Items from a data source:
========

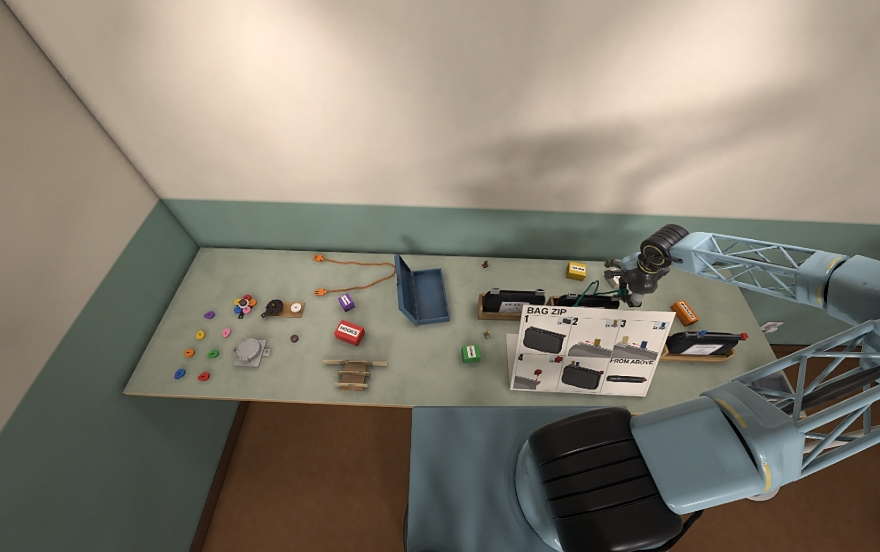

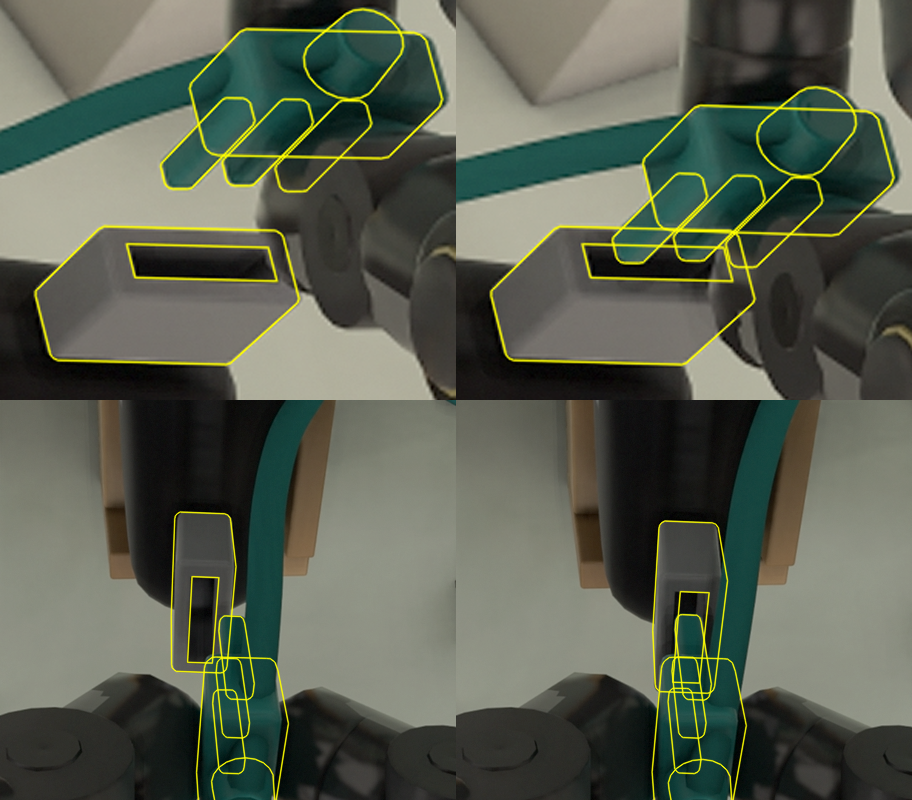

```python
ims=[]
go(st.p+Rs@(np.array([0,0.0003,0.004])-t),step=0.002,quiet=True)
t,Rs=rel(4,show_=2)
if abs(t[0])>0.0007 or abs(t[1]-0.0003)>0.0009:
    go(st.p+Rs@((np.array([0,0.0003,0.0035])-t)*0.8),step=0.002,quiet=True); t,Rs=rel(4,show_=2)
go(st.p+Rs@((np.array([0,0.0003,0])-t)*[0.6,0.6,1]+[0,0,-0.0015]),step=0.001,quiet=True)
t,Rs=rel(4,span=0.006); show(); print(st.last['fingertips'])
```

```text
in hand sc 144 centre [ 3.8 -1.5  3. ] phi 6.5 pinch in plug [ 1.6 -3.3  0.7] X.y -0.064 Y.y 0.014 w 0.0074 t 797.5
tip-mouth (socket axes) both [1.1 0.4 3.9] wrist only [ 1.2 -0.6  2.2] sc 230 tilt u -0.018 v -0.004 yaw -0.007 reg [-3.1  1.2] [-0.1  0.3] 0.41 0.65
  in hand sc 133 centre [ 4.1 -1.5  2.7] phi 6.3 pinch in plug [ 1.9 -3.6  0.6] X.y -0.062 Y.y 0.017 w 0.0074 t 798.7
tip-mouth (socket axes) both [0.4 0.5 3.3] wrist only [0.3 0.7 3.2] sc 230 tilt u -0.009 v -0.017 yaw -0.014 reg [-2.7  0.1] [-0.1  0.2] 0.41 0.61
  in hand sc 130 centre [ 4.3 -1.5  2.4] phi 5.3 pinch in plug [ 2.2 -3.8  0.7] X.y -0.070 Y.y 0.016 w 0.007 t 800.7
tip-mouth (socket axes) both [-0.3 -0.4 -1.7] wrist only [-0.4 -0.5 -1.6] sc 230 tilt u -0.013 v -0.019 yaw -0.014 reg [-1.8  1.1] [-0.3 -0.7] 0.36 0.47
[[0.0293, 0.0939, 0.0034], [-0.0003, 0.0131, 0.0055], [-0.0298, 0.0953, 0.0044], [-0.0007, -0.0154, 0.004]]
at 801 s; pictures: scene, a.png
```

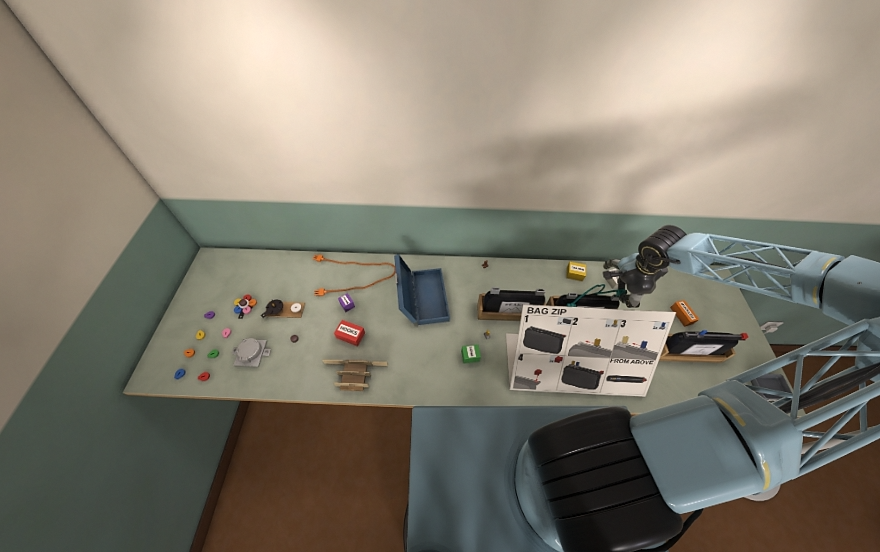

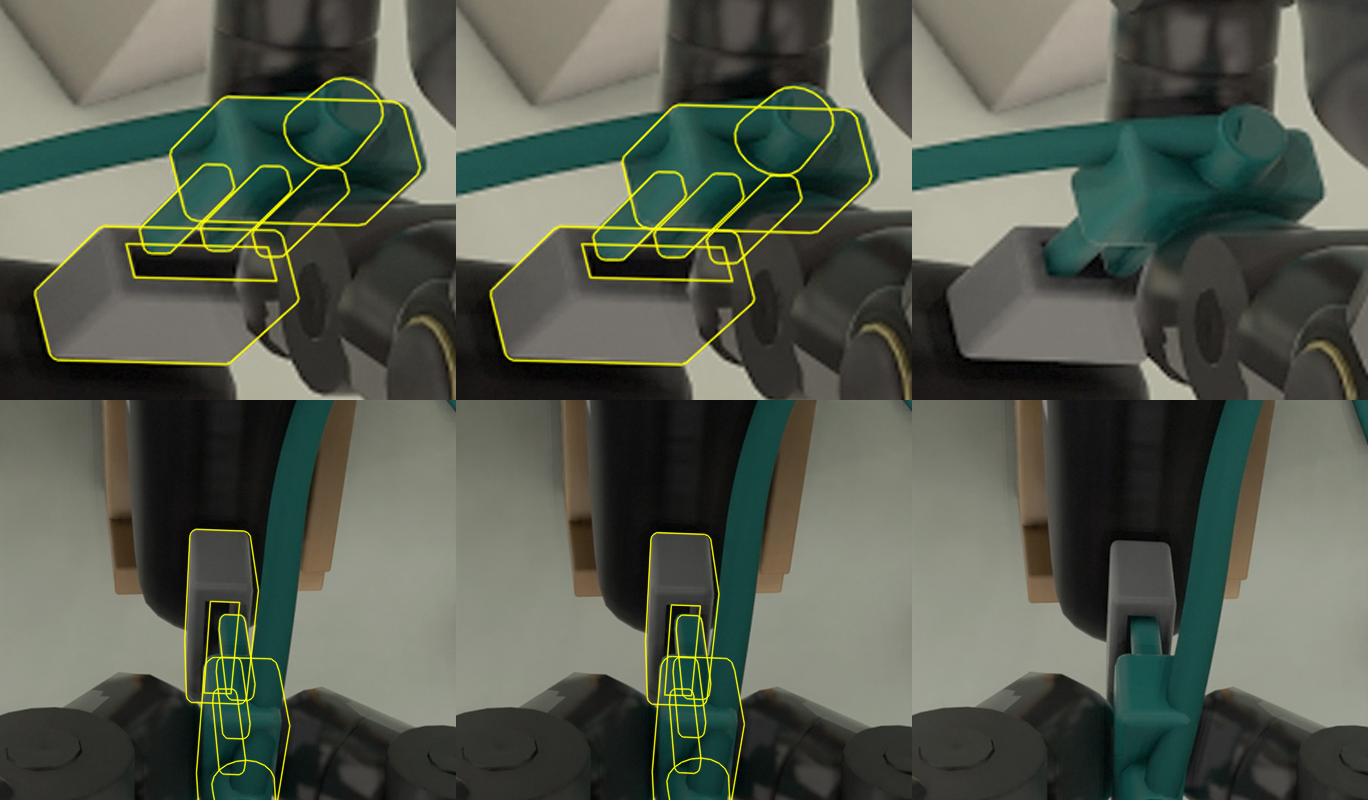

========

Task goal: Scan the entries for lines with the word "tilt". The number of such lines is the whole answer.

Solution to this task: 3